How Does Semisynchronous MySQL Replication Work?


With the recent release of Percona XtraDB Cluster, I am increasingly being asked about MySQL’s semi-synchronous replication. I find that there are often a number of misconceptions about how semi-synchronous replication really works. I think it is very important to understand what guarantees you actually get with semi-synchronous replication, and what you don’t get.

The first thing to understand is that despite the name, semi-synchronous replication is still asynchronous. Semi-synchronous is actually a pretty bad name, because there is no strong coupling between a commit on the master and a commit on the replicas. To understand why, let’s look at what truly synchronous replication means. In truly synchronous replication, when you commit a transaction, the commit does not complete until all replicas have also committed successfully. In MySQL’s semi-synchronous replication, the commit completes before the transaction is even sent to any of the replicas. Therefore, by definition the transaction cannot have committed on any of the replicas. If there’s any problem after the commit happens on the master, it’s possible that the replicas won’t get the transaction, and even after they do, there’s no guarantee they can apply and commit it successfully themselves (duplicate key error, anyone?). If any of these problems happens, it’s too late–the commit is already permanent on the master, and can’t be rolled back.

What should semi-synchronous replication be called instead? I believe that it should be called delayed-acknowledgment commits, because this is what actually happens. When a transaction commits on the master, the commit proceeds as normal, and the transaction is sent to the replicas as normal, but the client connection to the master is not told that the commit has completed until after at least one replica has acknowledged receiving the transaction.

Another way to look at the same thing is that semi-synchronous replication actually forces the client to be synchronized, not the replicas. The client is forced to wait until the transaction has been sent to one of the replicas, but the commit on the master is not forced to wait at all, nor are replicas forced to do anything. The commit has already happened on the master, so the cat’s out of the bag and there’s no way to force replicas to do anything. As a result, the effect is that the client’s activity is throttled so that it cannot outpace the replica’s ability to fetch updates from the master. Have you seen the bumper sticker that says “don’t drive faster than your Guardian Angel can fly?” That is the effect of this throttling.

Semi-synchronous replication also does not guarantee that your replicas will not become delayed. The client connection is forced to wait until at least one of the replicas has retrieved the transaction, but not until the transaction has actually been applied to the replica. As you probably know, it is perfectly possible to send a very long transaction to the replica in a matter of milliseconds. The replica will take a long time to apply this transaction to its own data, and during that time, it will be delayed relative to the master. However, other transactions can continue committing and sending their changes to the replica, because the process of retrieving changes from the master and applying them run in separate threads on the replica.

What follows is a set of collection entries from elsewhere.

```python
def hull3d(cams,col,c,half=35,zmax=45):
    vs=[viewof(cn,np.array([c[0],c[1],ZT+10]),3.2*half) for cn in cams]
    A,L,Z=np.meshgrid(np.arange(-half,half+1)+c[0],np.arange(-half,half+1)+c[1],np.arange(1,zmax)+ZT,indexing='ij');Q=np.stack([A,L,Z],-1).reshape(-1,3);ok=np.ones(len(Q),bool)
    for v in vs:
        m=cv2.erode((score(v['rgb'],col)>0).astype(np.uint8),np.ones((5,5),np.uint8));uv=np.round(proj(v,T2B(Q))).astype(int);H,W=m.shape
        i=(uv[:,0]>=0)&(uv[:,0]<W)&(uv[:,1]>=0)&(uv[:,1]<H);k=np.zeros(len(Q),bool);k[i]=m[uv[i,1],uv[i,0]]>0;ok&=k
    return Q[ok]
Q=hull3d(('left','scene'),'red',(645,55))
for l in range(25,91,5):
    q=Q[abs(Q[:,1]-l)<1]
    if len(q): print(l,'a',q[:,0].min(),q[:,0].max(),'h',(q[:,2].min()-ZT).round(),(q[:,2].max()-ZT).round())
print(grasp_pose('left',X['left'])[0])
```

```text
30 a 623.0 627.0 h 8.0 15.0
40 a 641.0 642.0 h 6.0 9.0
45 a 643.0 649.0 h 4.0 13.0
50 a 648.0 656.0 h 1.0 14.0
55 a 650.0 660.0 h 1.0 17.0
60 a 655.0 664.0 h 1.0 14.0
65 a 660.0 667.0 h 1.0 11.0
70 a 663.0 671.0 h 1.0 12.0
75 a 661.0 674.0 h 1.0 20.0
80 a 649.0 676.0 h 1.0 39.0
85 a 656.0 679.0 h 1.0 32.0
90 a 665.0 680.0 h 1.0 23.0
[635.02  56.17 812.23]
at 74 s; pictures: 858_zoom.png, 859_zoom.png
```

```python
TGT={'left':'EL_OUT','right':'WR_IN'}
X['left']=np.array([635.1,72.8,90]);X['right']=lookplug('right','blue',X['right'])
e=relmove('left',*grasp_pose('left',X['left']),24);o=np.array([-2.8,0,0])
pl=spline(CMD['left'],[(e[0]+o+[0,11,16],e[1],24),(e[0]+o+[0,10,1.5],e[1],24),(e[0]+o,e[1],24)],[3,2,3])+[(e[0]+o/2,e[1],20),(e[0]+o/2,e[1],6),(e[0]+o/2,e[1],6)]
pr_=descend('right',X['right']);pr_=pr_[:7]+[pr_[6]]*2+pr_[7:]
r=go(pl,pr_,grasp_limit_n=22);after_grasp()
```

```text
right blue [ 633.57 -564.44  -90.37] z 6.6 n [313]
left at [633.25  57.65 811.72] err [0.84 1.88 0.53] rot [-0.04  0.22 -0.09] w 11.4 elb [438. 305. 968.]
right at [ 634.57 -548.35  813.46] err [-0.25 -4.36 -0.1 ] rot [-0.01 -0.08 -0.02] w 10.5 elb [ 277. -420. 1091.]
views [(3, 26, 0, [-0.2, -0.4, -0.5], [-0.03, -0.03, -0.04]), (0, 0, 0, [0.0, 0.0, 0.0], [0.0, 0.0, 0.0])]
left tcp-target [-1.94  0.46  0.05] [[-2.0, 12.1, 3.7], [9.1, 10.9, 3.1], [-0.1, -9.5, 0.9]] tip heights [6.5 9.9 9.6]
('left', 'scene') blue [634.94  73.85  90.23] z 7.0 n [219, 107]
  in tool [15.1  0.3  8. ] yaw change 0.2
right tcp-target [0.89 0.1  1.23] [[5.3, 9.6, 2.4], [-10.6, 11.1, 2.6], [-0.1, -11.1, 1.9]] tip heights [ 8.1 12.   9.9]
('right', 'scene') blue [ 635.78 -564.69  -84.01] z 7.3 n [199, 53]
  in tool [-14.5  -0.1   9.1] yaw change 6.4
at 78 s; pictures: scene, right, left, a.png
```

Finally, semi-synchronous replication does not provide strong guarantees against data loss. What do I mean by a strong guarantee against data loss? I consider the safety of my data strongly guaranteed when at least one other server must have a copy of the data before it can be committed on the master. However, that is not what happens in semi-synchronous replication. And if there is an error in semi-synchronous replication, such as a crash at the wrong moment, or a timeout, then even the throttling is abandoned, and everything defaults back to the traditional mode of replication.

What does semi-synchronous replication guarantee me then? If there are no errors or timeouts, then the guarantee is essentially that only one transaction per client is likely to be lost if the master crashes.

I do not mean to sound negative, or to send the message that semi-synchronous replication is not useful. It is useful, but if you misunderstand it, you could be relying on a strong guarantee that is not actually provided.

If you want to learn more about this, then I encourage you to read the relevant section of the MySQL manual. But read carefully, for example, the following sentences:

When a commit returns successfully, it is known that the data exists in at least two places (on the master and at least one slave). If the master commits but a crash occurs while the master is waiting for acknowledgment from a slave, it is possible that the transaction may not have reached any slave.

Finally, I would be interested to hear how many people are actually running semi-synchronous replication in production. I have a feeling that very few people are, even though a lot of people seem to have heard about it. What are your experiences?